Of course, I don’t know how many games from that era were created, or how many have been completely lost to the ages. This weekend has been a time for rest and enjoyment. I spent time with my family, my wife, the cat, and even worked a little on some other projects I have going. But while I’ve been out here enjoying the spring weather, I’ve found myself thinking more and more about it. This was the era of Ultima, and those early games in that series really captured my imagination.
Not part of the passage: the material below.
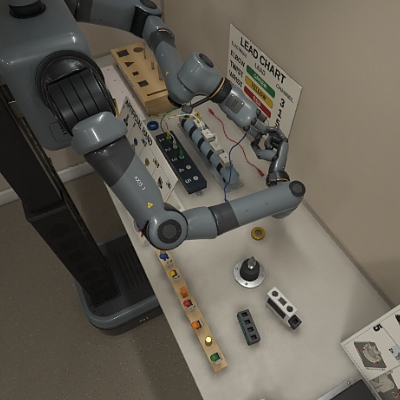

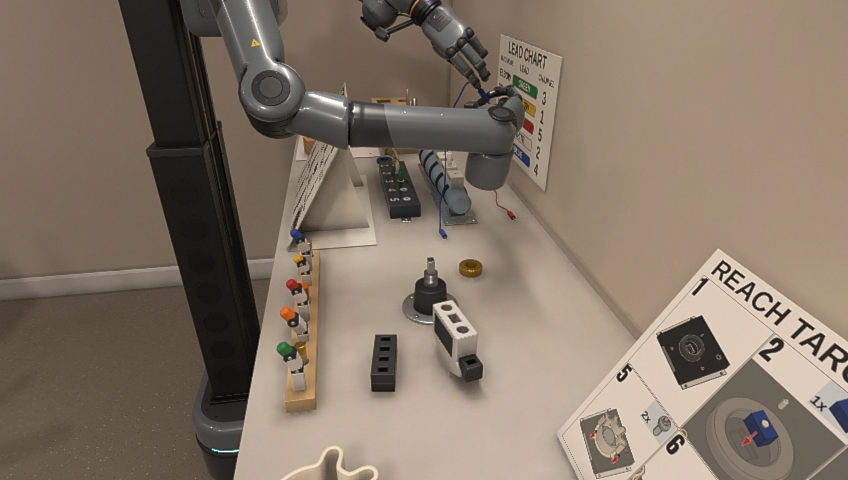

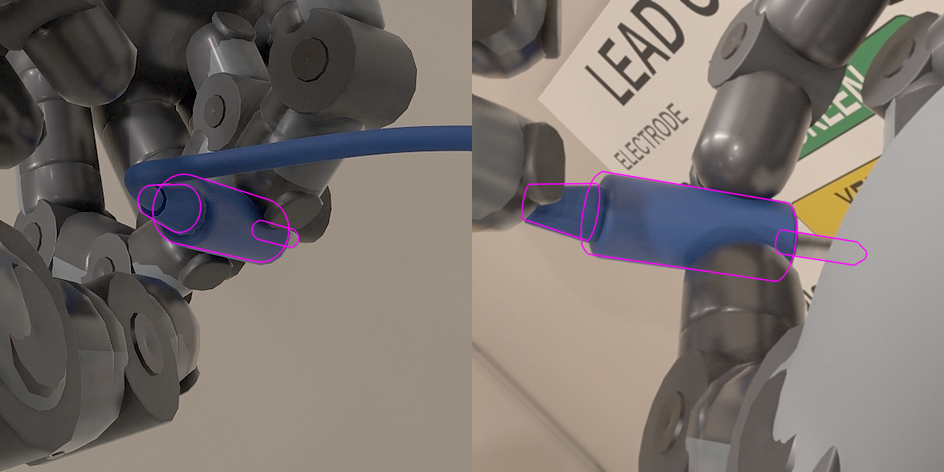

When the series later shifted into more of a sci-fi direction, that’s when I checked out. Don’t get me wrong, I love early CRPGs, but this is one game that I feel a real bond with. There are only a handful of games in the world that truly stay with you, and this is one of them. In it, you play a nameless knight who must collect the five pieces of the Sun in order to rid the land of evil and save the kingdom from the wicked Serpent King. It feels like the kind of project that should have stood the test of time, yet somehow it never truly caught on, lost in a sea of corporate gaming on systems that, at the time, were far more appealing to the wider gaming audience.
I’ve heard the story of the lone programmer who wrote it on an old computer, hoping to make something great, only to disappear from the scene entirely. After doing a little digging, I discovered that they supposedly turned their back on their life and simply vanished. Where they went, no one really knows. My guess is that they suffered some sort of breakdown and chose to start over somewhere else, perhaps becoming a teacher, or maybe working quietly in a computer shop that has long since closed its doors. I can’t find a word about the game in print, or even in the Wayback Machine. But what excites me now is the possibility of bringing it back. The code was found on a set of five-and-a-quarter-inch floppy disks in an abandoned storage locker in Moose Jaw, Saskatchewan, and had those disks sat there another year or two, the game might have been lost forever. This is a discovery that will take time to uncover and preserve, and as this journey begins, I want to thank all of you for coming along for the ride.